O desempenho de Drica Moraes, uma atriz muito talentosa, tem, em comum com o de Vera Holz na versão teatral, o trânsito entre o drama e a comédia. Algo, no entanto, incomoda na atuação de Drica, que se entrega de corpo e alma ao papel. Enquanto a composição de Vera no palco era orgânica, autêntica, do sotaque ao gestual, a Pérola do filme é calculada milimetricamente, resultando algo próximo da caricatura. Ainda assim, é uma atuação de fôlego, marcante.
Benício tenta extrair o melhor de seu elenco, bastante afinado, mas, talvez, por não conhecer tão de perto a realidade interiorana que retrata, o filme, em alguns momentos traz um olhar exótico, ainda que afetuoso, sobre a atmosfera paulista dos anos 1960 e 1970. Incomoda, também, a forma como o roteiro, assinado por Jô Abdu e Adriana Falcão, e a direção de Murilo Benício lidam com a homossexualidade reprimida de Mauro, alter ego de Rasi, vivido por Leonardo Fernandes, bastante correto.
Embora Pérola sugira que o personagem, ainda na infância, tinha inclinações gays, ao fazer um belo laço em torno do pescoço de um bicho de pelúcia da irmã, Elisa, o tema de sua orientação sexual, ao longo da narrativa, é abordado com o freio de mão puxado. Talvez porque, a despeito de ser respeitoso, carregue um olhar heteronormativo, inseguro, em relação ao assunto. Soa falso, pouco à vontade e pisando em ovos, ao contrário da peça.

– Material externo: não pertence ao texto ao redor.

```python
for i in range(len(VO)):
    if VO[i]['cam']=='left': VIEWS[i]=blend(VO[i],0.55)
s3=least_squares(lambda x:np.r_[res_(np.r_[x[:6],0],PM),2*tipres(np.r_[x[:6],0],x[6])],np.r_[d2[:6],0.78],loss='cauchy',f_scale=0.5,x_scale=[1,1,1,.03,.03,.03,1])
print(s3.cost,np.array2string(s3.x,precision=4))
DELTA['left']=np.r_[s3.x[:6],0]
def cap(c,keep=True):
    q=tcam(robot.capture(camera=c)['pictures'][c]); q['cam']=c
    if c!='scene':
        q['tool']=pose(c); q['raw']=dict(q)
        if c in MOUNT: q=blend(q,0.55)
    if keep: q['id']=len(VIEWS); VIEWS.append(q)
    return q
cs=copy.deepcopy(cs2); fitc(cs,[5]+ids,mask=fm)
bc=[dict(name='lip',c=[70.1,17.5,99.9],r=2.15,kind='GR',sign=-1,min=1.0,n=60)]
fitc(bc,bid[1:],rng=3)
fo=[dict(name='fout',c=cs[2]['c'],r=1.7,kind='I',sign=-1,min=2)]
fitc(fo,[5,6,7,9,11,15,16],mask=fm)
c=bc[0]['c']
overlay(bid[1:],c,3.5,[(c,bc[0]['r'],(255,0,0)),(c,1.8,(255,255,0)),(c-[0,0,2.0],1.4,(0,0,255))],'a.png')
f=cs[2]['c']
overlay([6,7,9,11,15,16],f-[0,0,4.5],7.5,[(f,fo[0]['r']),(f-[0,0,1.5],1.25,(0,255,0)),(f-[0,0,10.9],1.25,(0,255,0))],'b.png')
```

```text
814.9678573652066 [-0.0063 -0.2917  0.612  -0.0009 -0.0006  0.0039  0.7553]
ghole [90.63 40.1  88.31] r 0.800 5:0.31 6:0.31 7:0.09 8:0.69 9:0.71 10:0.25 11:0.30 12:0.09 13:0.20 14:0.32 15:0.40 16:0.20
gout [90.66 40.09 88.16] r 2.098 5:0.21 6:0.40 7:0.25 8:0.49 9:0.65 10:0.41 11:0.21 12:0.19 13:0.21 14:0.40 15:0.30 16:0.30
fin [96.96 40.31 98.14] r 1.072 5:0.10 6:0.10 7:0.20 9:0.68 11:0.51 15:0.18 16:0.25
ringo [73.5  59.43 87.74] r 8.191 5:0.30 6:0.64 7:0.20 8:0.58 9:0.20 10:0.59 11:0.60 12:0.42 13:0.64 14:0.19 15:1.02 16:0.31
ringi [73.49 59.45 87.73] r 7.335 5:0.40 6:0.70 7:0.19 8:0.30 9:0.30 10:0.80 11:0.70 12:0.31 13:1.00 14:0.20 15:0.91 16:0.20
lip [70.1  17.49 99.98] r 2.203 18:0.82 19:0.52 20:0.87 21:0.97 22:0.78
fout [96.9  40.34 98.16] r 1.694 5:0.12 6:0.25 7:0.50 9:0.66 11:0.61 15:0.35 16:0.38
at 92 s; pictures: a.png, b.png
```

Benício demonstra habilidade na condução dos atores, isso é inegável, e ousa ao não se render à tentação de simplesmente “filmar a peça”. Tem um olhar inquieto, que perscruta e busca explorar esse território entre o teatro e cinema. Mas, pesar de ter seus bons momentos, o filme não se resolve em sua dupla busca pelo melodrama e pela comédia. Perde-se entre um e outro.